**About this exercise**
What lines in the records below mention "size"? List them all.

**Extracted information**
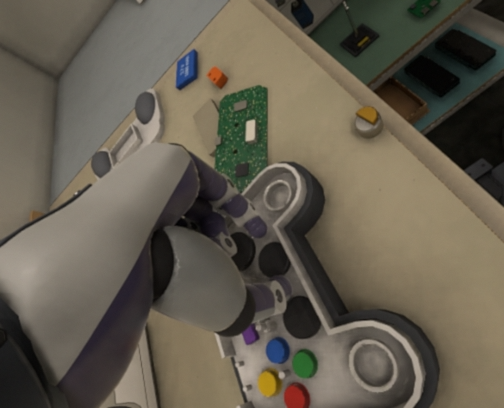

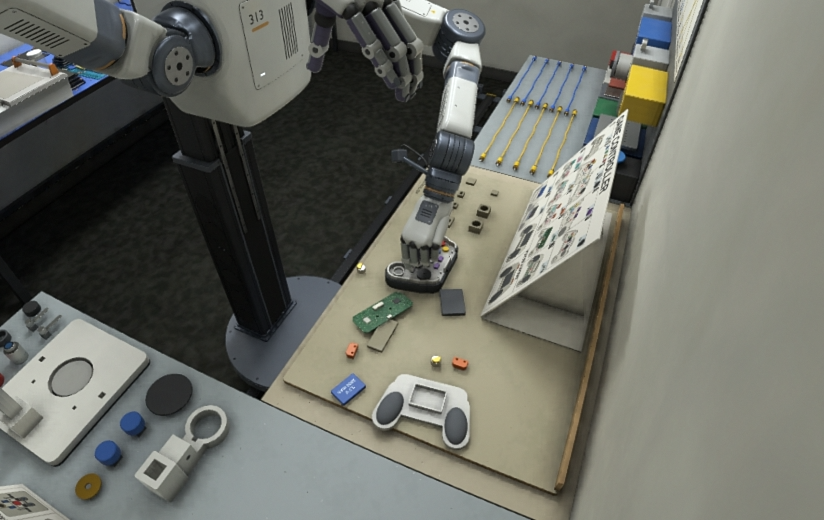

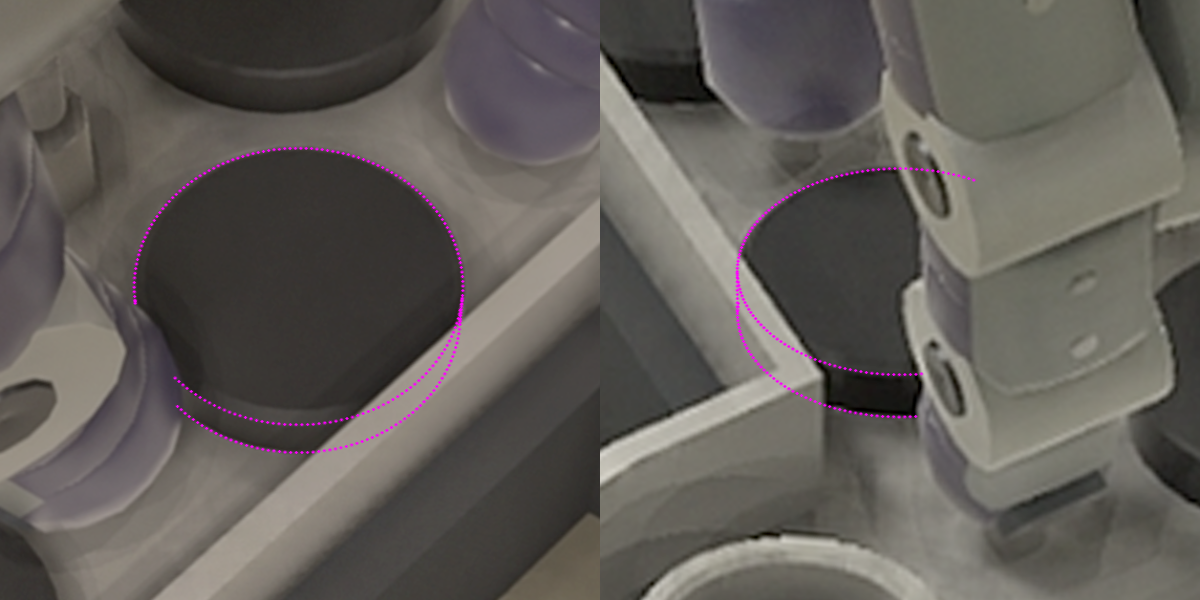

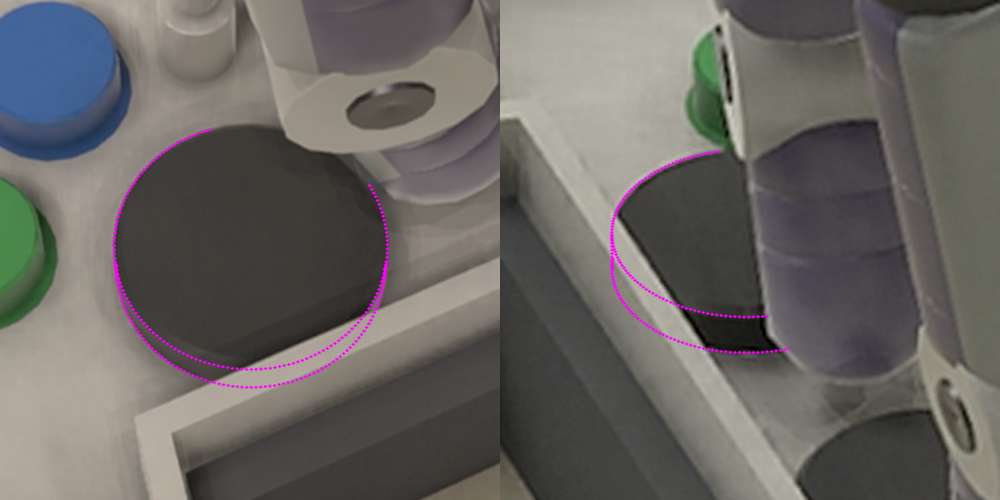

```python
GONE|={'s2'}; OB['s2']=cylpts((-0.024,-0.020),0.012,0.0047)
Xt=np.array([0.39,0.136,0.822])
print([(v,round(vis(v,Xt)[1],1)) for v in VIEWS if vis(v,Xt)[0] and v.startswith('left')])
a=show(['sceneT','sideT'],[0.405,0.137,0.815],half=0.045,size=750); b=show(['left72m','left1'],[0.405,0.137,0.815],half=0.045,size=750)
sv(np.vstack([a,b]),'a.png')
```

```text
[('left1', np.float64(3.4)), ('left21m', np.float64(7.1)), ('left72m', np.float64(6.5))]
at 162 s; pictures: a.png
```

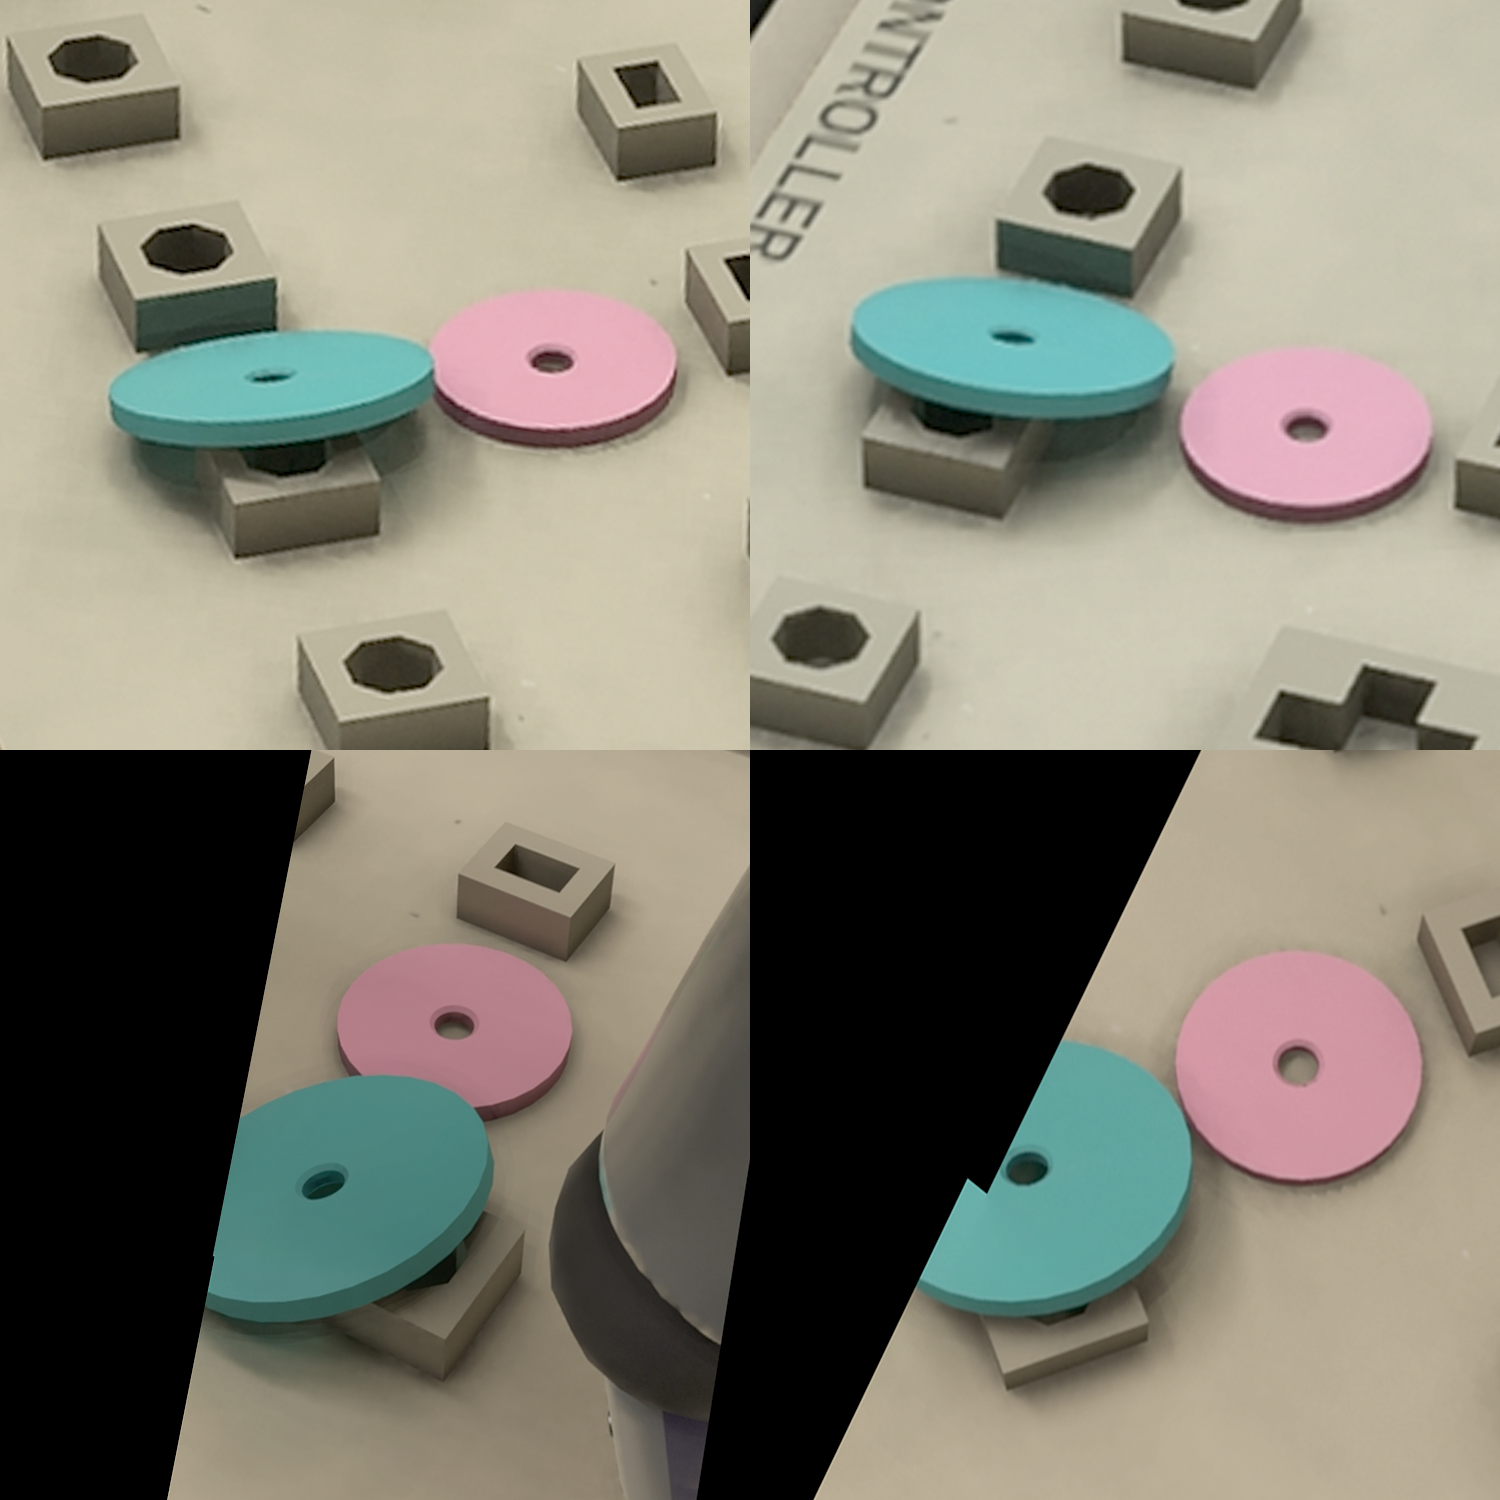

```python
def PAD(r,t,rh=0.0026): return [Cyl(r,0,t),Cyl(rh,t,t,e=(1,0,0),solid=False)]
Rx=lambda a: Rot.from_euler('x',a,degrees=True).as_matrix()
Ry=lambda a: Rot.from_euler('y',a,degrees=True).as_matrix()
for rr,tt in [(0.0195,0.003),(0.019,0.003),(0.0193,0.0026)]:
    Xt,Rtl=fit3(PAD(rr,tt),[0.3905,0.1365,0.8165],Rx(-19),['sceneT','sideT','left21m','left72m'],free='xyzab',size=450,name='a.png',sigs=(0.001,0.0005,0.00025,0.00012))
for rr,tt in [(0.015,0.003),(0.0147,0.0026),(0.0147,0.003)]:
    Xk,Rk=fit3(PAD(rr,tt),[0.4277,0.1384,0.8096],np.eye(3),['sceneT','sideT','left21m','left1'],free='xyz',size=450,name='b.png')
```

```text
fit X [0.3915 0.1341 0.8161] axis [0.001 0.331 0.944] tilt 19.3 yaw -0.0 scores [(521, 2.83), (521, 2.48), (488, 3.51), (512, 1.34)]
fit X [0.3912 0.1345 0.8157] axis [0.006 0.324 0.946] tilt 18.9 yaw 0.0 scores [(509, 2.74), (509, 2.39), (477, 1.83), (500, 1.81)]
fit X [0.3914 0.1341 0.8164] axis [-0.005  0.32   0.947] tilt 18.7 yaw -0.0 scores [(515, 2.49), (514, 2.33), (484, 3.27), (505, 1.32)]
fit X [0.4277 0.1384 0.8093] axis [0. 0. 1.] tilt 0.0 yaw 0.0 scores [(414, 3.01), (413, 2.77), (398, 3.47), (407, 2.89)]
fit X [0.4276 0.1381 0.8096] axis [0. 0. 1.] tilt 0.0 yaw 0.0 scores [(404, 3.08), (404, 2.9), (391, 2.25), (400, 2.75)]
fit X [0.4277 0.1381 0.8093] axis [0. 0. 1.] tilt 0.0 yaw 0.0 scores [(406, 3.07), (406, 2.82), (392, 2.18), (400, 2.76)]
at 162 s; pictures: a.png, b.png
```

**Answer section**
a=show(['sceneT','sideT'],[0.405,0.137,0.815],half=0.045,size=750); b=show(['left72m','left1'],[0.405,0.137,0.815],half=0.045,size=750)
    Xt,Rtl=fit3(PAD(rr,tt),[0.3905,0.1365,0.8165],Rx(-19),['sceneT','sideT','left21m','left72m'],free='xyzab',size=450,name='a.png',sigs=(0.001,0.0005,0.00025,0.00012))
    Xk,Rk=fit3(PAD(rr,tt),[0.4277,0.1384,0.8096],np.eye(3),['sceneT','sideT','left21m','left1'],free='xyz',size=450,name='b.png')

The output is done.